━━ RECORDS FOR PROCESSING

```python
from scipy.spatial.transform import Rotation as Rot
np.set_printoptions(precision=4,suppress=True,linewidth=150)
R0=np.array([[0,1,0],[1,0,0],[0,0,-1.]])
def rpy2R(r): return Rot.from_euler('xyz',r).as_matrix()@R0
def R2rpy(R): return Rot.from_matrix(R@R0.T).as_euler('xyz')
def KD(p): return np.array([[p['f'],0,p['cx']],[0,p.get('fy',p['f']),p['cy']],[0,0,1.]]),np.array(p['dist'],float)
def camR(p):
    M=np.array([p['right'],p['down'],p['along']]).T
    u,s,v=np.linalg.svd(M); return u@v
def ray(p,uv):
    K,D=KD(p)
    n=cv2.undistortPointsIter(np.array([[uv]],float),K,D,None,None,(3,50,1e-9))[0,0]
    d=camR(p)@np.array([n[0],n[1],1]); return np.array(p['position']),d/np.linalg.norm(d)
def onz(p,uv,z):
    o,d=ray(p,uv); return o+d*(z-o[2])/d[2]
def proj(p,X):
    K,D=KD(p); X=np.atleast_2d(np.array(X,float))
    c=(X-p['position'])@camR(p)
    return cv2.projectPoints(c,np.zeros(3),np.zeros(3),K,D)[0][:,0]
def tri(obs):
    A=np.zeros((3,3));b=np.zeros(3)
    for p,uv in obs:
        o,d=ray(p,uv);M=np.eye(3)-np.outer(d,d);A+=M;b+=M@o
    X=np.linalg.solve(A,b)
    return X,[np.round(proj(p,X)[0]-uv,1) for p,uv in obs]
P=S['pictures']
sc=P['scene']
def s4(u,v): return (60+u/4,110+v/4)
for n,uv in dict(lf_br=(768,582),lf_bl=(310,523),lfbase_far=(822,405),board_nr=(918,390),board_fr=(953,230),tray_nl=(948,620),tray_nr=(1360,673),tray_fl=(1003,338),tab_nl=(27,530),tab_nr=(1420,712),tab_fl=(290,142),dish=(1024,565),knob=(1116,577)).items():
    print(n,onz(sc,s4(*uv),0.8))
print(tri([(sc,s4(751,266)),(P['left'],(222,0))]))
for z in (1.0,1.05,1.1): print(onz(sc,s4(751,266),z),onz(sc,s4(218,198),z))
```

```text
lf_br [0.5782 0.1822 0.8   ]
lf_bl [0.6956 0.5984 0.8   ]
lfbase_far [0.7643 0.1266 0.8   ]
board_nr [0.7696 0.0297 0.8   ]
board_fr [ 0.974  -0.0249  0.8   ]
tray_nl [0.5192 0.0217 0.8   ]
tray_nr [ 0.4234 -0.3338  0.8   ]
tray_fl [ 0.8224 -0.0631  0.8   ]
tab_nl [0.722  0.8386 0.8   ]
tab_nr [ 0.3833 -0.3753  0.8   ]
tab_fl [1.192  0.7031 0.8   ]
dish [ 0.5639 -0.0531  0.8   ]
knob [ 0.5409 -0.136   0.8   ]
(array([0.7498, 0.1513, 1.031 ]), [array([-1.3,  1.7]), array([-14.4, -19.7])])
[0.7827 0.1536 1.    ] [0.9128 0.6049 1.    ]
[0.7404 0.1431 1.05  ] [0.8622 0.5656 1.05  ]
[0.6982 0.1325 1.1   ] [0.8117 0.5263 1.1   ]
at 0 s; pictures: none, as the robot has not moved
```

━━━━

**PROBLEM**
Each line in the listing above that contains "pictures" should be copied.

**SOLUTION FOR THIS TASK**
P=S['pictures']
at 0 s; pictures: none, as the robot has not moved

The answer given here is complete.